しかし、一分一秒も無駄にしてはならないと思っているカロリーナは走って行って、鉄の扉にどーんと体当たりすると、
「話にならないわ!さっさとこの扉を開けなさい!」
と、命令した。
「お、お嬢さん!いくらなんでも体当たりすることはないだろう!」
「だったら、今すぐに開けなさいよ!」
また、どーん!
「夕刻からは部外者を入れてはいけないとの規則があるんですよ!」
「夕刻からなら、あなたの考え一つでどうとでもなるわ!大丈夫よ!」
またまた、どーん!
「大丈夫じゃありませんよ!いい加減にしてください!」
門番が止めようと、カロリーナの肩を掴んだのたが、カロリーナは腕を振り回して逃れると、
「どうして、ウォルターに会いたいのを邪魔するのよ!」
またまたまた、どーん!
「邪魔するに決まっているでしょう!(どう見ても、気が狂った女にしか見えないから)」
カロリーナはハッとすると、
「分かったわ!私がウォルターの婚約者じゃなくなったから、邪魔をするのね!そうなのね!そう言うことなのね!」
「は?」
「いいわ!もうこうなったら、扉を壊してやるんだから!」
と、カロリーナがまた扉に体当たりしようとした時・・・。
「カロリーナ?」
「えっ!」
カロリーナが振り返ると、ウォルターが立っていた。右手首に包帯を巻いている以外はどこをどう見ても、いつものウォルターと変わりなかった。「うぉ、うぉ、うぉ、うぉ、ウォルター!?あなた、大丈夫なの!?」
「え?あ、ああ。そうか。ライフル銃の暴発のこと聞いたんだね。訓練後に銃を立て掛けたら、どういうわけか暴発しちゃったんだよ。それで、びっくりして、尻餅をついた時に手首を捻っちゃって・・・って、カロリーナの方が酷い有り様じゃないか!どうして、そんなにぐっちゃぐっちゃなの!?」
「うぉ、ウォルター・・・」
カロリーナはぼろぼろと大粒の涙をこぼしていた。そして、「うおおおおぉんっ!」
ライオンの雄叫びのような声を上げながら、ウォルターに向かって走って行くと、ぴょんと彼に飛び付いた。
「えっ、嘘っ、む、無理っ」
ウォルターはカロリーナのあまりの勢いとあまりの重さに為す術なく、彼女と共にひっくり返ってしまう。「ぐえっ」
ウォルターは潰れたカエルのような声を上げたのだった。
カロリーナはウォルターの上に重なるように倒れたまま、うぉんうぉんと大声で泣いていた。

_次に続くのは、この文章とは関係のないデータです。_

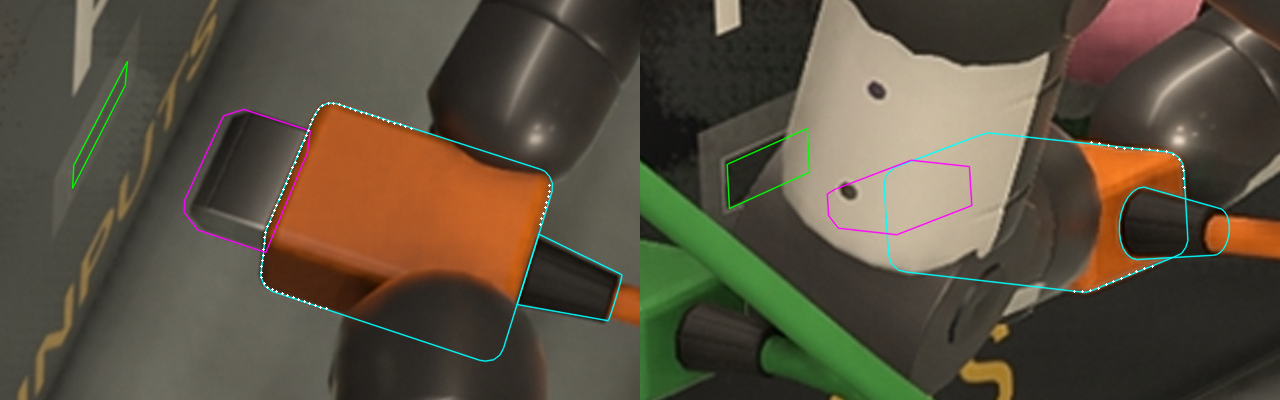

「か、カロリーナ?た、多分、俺の為に泣いてくれているんだよね?それは、嬉しいんだけど、ちょ、ちょっと重いんだよね。思っていたより、軽いような気もしなくはないんだけど、やっぱり、重いかと聞かれれば、重いんだよね。それで、出来たら、退いてくれたら有難いんだけどなあ・・・」
『女性に抱き付かれて、その重さで絶命するなんて間抜けなことになる前に退いてくれー!』と、ウォルターは叫びたいのを何とか堪えて、カロリーナを傷付けないように言葉を選びながら、退いてくれるように頼んだが、カロリーナはいやいやと首を振ると、
「わ、私、食べ物の話ばっかりするのは止めるから」
「え?どうして?楽しかったのに」
「これからは、ぺたんこの靴を履くようにするから」
「ぺたんこの靴はスリッパみたいで嫌なんじゃないの?」
「髪を結い上げるのも止めるから。汗疹にならないようにトンスラにするから、大丈夫だから」
「!?だ、大丈夫じゃないだろう!トンスラって、頭頂部を剃るんだよ!?側頭部も後頭部もだよ!?」
「スリーサイズのどれか一つくらいは小さくするから」
「す、スリーサイズ!?」
「ウォルターが選んでいいから」
「じゃあ、ウエ・・・じゃなくてっ!今日のカロリーナ、変だよ!?」
「わ、私、ウォルターの好みの女性になれるように頑張るからっ、だからっ、婚約の解消はなかったことにして下さいぃぃーっ!」
「婚約の解消?え?何のこと?」
カロリーナはようやく顔を上げて、
「何のことって、私たち、婚約の解消をしたじゃないの!」
「・・・」
「・・・ウォルター?あら?顔色が変よ?」
ウォルターの顔色は紫色になっており、
「・・・き、みを受け止め切れない、な、軟弱な男で、す、すまな・・・い・・・」
・・・遂にはカロリーナの重さに耐え切れず、気絶したのだった。